I learned a valuable lesson that day. I now carry emergency gear that includes an emergency rescue sled ; extra warm clothing; extra food; lighters, matches and fire starter, a SAM splint, and a big space blanket. If I or my ski partners need a rescue, or have to spend a night out, I want to be prepared. If you wait for the rescue team, you will probably have a long, cold wait. Not because they are incompetent, but because they may be on another rescue or they might not be able to find you, or just because it takes a LONG time to mount a rescue. Trackback(0)
Comments (4)
![]() written by Chris Webster, December 15, 2006
Your emergency gear is missing a bottle of wine.
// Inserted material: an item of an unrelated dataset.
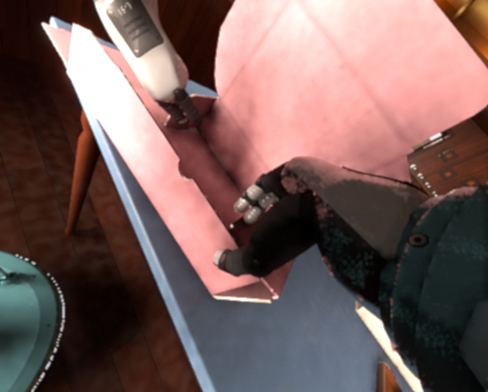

No wonder no one will ski with you. I suppose no chocolate either?
written by agave afish, December 15, 2006
A TrueProfessional(tm) needs only 3 items in the emergency kit
1) suture kit 2) morphine 3) single shot .410 Smith and Wesson (aim well). -pam written by Steve Raney, February 08, 2007
Don't forget snow/leg saw either.
written by Bob Fortino, January 16, 2008
Almost froze my nuts in Ontario back in 1975. Snow shoeing back to the snow train to meet civilization once again, we didn't see the storm coming (1975 - no compass, no gps, no radio, no sense) The most ill-prepared amongst us, a young college student, wore driving gloves and dress socks (Tick). I was prepared, though - I was prepared to just leave him to the wolves. We had nothing to drink or smoke to cloud our judgment, just dumb fucks on a wilderness jaunt that almost took our nads (Nads).